While the disease may choreograph its cruel dance through her body, it never controlled her life’s meaning. That summer day in 1968, when Milton told his daughters they faced a 50-50 chance, none of them could have known what would follow. Milton would create a new model for scientific collaboration, bringing together minds that would never have otherwise met; the Venezuelan families would trust outsiders with their blood and their stories; James Gusella and the Gene Hunters would persist through seven frustrating years after the initial breakthrough, finally finding the gene; and Alice would stand beside her sister through it all, documenting the human cost as Nancy orchestrated the science.
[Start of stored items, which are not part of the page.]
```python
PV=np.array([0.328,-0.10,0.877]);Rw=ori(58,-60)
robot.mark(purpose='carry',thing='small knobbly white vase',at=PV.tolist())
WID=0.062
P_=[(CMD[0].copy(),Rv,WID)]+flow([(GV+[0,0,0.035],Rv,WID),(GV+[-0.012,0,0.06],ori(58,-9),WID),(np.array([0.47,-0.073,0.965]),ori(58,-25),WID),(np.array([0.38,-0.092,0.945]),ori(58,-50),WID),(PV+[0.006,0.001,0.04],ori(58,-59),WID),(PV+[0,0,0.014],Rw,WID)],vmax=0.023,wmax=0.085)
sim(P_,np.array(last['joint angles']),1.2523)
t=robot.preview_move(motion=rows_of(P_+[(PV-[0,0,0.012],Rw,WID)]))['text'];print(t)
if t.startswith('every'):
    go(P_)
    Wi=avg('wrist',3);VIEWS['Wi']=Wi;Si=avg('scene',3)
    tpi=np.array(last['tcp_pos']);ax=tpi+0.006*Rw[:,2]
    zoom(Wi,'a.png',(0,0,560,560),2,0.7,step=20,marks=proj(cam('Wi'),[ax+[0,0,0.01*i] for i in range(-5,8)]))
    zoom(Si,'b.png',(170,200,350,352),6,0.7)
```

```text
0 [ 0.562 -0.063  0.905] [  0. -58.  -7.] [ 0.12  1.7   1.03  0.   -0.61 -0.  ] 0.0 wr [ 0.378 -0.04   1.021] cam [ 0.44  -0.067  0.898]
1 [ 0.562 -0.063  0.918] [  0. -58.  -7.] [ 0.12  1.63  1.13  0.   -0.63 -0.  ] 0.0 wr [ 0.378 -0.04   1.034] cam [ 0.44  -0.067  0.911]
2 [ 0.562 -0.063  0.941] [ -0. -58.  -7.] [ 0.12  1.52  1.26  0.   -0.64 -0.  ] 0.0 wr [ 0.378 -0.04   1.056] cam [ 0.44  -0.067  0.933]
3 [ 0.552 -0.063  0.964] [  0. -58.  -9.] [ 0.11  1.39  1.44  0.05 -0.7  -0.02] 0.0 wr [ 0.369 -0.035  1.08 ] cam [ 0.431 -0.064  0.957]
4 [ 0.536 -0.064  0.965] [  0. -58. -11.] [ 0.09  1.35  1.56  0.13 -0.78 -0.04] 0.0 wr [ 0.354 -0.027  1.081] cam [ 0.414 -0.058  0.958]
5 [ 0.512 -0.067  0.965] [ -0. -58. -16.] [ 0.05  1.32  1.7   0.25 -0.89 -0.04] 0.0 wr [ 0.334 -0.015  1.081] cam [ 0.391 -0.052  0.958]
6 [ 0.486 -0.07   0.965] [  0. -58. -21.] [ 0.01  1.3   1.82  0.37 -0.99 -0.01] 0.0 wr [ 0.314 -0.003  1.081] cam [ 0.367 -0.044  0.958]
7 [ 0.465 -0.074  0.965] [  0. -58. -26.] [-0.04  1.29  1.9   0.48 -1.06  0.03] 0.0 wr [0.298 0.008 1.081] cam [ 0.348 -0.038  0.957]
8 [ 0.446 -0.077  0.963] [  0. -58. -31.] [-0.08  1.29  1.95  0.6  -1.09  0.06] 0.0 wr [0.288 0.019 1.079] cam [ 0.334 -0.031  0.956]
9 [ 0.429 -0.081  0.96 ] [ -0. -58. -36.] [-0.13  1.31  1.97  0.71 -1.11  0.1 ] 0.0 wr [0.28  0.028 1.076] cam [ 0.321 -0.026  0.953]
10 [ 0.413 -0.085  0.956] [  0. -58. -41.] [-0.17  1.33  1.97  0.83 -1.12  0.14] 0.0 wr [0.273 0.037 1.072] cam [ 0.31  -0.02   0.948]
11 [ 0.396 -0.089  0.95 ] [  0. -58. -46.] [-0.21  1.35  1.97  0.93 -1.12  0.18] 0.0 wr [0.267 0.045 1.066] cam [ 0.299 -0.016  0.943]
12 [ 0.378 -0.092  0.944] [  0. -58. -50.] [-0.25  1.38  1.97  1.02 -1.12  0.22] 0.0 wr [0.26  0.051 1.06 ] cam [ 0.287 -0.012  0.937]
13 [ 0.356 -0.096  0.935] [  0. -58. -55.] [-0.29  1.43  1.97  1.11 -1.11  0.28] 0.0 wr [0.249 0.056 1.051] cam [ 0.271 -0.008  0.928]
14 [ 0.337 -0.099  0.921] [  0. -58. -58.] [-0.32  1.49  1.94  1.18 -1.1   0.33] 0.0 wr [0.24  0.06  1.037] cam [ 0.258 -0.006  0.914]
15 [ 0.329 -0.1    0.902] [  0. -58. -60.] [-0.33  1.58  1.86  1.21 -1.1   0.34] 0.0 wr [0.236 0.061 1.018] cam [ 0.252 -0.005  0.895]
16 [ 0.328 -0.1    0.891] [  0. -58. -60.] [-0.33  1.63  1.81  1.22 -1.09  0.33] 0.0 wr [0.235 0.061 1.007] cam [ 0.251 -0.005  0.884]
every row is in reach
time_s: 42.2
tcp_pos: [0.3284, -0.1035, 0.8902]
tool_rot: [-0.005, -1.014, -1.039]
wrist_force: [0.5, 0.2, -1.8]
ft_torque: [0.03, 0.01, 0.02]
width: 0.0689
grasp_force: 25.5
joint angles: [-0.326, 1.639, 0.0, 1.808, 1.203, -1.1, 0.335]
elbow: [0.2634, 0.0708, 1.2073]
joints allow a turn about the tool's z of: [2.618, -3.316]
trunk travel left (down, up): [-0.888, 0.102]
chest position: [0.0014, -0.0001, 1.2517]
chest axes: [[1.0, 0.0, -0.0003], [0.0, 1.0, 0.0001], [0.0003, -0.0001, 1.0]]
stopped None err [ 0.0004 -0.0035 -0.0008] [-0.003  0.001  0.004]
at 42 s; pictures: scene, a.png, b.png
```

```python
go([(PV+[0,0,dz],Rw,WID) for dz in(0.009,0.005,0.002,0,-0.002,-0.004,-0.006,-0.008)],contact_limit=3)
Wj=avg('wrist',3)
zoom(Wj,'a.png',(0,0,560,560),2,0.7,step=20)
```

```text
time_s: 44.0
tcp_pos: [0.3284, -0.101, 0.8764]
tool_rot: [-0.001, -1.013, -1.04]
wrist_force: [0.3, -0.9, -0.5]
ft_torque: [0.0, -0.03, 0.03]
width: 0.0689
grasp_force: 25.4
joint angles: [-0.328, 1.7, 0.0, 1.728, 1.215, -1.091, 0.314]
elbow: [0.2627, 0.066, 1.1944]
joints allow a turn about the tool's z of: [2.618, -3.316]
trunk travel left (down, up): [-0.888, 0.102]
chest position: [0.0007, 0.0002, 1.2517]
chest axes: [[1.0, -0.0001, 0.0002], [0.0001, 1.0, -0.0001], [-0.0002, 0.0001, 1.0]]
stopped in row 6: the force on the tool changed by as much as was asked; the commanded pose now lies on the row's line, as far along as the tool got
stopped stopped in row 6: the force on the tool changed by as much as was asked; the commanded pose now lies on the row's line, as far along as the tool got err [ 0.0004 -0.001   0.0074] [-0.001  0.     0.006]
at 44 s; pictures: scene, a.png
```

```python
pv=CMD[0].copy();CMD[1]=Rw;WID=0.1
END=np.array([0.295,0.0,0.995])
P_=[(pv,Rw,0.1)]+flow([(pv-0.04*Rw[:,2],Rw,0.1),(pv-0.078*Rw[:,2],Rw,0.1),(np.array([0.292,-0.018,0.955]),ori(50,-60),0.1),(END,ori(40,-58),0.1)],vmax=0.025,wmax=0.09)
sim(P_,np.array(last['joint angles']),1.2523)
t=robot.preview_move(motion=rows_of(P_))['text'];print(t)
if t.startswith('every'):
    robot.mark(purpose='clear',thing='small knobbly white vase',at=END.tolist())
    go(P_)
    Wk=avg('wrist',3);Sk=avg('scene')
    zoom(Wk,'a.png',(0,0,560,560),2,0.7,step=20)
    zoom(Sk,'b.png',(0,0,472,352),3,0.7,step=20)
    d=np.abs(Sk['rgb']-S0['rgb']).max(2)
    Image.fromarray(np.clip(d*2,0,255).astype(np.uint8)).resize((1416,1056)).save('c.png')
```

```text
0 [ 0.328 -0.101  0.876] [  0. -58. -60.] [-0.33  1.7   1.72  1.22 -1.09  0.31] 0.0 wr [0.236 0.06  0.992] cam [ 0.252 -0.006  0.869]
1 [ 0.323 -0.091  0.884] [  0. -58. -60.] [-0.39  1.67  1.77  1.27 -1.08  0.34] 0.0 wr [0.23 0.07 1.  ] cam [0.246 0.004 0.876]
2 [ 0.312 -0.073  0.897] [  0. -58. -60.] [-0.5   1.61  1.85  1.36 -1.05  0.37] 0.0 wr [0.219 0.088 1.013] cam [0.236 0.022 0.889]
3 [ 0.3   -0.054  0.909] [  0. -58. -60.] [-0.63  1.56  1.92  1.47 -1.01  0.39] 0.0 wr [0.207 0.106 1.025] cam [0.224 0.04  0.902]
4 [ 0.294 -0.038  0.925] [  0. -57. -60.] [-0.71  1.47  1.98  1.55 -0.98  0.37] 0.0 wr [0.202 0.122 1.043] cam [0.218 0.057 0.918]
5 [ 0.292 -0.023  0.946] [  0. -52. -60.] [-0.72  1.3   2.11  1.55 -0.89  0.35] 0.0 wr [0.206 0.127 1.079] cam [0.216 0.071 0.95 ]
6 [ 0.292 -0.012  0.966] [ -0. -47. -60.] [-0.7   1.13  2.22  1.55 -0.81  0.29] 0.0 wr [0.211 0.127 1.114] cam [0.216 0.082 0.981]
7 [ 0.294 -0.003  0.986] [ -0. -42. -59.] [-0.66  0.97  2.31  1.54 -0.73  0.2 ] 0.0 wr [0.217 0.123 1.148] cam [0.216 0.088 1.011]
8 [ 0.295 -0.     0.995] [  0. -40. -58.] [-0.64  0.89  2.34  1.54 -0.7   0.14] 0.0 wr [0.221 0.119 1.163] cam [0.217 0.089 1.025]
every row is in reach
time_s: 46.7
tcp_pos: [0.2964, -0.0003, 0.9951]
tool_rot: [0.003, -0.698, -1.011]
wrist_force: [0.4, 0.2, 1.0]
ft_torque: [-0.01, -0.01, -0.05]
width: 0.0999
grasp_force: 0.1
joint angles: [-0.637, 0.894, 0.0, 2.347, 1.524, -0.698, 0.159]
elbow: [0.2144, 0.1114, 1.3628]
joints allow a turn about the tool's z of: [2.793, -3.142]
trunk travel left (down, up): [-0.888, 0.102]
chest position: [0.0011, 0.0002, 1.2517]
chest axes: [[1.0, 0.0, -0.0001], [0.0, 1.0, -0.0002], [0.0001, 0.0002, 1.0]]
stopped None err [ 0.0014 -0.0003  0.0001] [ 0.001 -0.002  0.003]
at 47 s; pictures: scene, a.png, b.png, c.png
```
Nancy’s curse became a challenge, and then a coordinate on chromosome four. The huntingtin gene still lurks in her DNA, just as it did in her mother’s, her uncles’, her grandfather’s. But because of the legacy they all built together, it no longer lurks in darkness. Huntington’s disease is a problem with a location, a mechanism, and now an experimental treatment. Families around the world now have a choice her mother never did.